Here’s the step-by-step game plan the Wall Street Bankers followed to steal money, homes and hope from the American middle class.
- 2B2F Banks assures Local Banks they will purchase any and every mortgage they can originate
- Local Banks make loans to people who clearly cannot pay
- Local Banks sell all mortgages to 2B2F Banks, make easy money on fees and take zero risk
- 2B2F Banks package all those loans up into pools (Mortgage Backed Securities) for sale to Pension Funds and commercial investors
- 2B2F Banks pay Rating Companies, (Fitch, S&P, Moody’s), to rate these MBS as AAA – in other words – every bit as secure as US Treasury Bonds
- Rating Companies intentionally avoid performing due diligence on MBS packages so that they can rate them AAA and thus get paid by the 2B2F Banks
- 2B2F Banks sell MBS to Pension Funds which – by charter – can only buy AAA-rated debt
- 2B2F Banks buy CDS’s on MBSs from Insurance Companies (AIG).
- When mortgages in MBS became overdue, 2B2F Banks ran to Uncle Sam, threatened the end of the world, and got Congress to buy the mortgages using taxpayer money
- 2B2F Banks foreclose on homes they don’t own. They don’t own the homes because they destroyed the original documents because those documents would prove the loans were fraudulent, the MBS were fraudulent and the CDS’s were essentially a guaranteed sure-fire bet.
My question for you, dear readers, is this: Now that you know that Banks intentionally, willfully and deliberately set about defrauding you, and now that you know that the Federal Goverment was their willing accomplices, what are YOU going to do about it? Are you gonna bend over and take it, or are you going to resist?
As for me, my strategy is to starve them out.
KEY:
2B2F = Too Big To Fail – these are the banks, insurance companies and car companies that the government decided were too big to fail and thus “deserved” to be have their debts paid by the American middle class. Note that the bankers who are employed by these banks have taken somewhere in the neighborhood of $200 billion in bonuses since they got their bailout money. These include, but are not limited to: Fannie Mae, Freddie Mac, Goldman Sachs, JPMorgan-Chase, Morgan-Stanley, Wells Fargo, Bank of America, Citibank, GMAC Finance, GE Financial, Deutsche Bank, UBS, RBS, etcetera, etcetera.
MBS = Mortgage Backed Security – A commercial bond that is backed by a pool of mortgages. Compare this to a municipal bond that is backed by the citizens of a city, or a treasury bond that is backed by the government.
CDS = Credit Default Swap – An insurance policy on a financial instrument, in this case, Mortgage Backed Securities. If the MBS fails, then the holder of the CDS is paid off.

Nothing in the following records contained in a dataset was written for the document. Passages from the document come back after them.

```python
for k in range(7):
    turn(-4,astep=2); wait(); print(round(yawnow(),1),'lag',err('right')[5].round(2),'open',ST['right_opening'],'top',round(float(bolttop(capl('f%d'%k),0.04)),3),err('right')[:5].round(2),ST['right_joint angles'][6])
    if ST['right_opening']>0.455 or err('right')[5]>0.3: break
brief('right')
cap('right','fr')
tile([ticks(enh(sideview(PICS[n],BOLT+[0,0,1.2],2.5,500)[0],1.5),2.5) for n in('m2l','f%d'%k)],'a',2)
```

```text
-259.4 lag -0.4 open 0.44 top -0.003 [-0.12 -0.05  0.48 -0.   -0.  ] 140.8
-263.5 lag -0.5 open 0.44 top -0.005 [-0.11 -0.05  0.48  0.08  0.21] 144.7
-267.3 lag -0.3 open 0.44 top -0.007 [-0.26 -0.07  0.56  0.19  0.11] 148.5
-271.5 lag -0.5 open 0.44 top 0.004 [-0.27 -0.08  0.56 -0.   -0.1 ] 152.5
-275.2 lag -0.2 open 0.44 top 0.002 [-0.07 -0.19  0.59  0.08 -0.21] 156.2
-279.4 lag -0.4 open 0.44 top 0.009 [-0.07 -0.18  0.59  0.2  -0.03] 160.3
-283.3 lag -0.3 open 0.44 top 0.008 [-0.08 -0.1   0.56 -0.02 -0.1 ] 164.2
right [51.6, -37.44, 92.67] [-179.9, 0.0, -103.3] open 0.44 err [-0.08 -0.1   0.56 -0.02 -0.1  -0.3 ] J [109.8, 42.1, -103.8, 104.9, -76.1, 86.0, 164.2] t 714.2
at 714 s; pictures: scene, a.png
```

The reason AIG was considered 2B2F is because they had sold trillions of dollars worth of CDS’s to the 2B2Fs. When Lehman Brothers went bankrupt, they were obligated to pay the holders of CDS’s written against Lehman Brothers. Note that the 2B2Fs knew that the mortgages in the MBS were junk. They made money when they sold the MBS to the pension funds, they made money on the mortgages, they made money when the mortgages in the MBS went bad because of the CDS’s they bought, they got money for free from the government because they were 2B2F, they made money by foreclosing properties they did not own and then selling them, and they will likely make more money in other devious ways which are not yet public.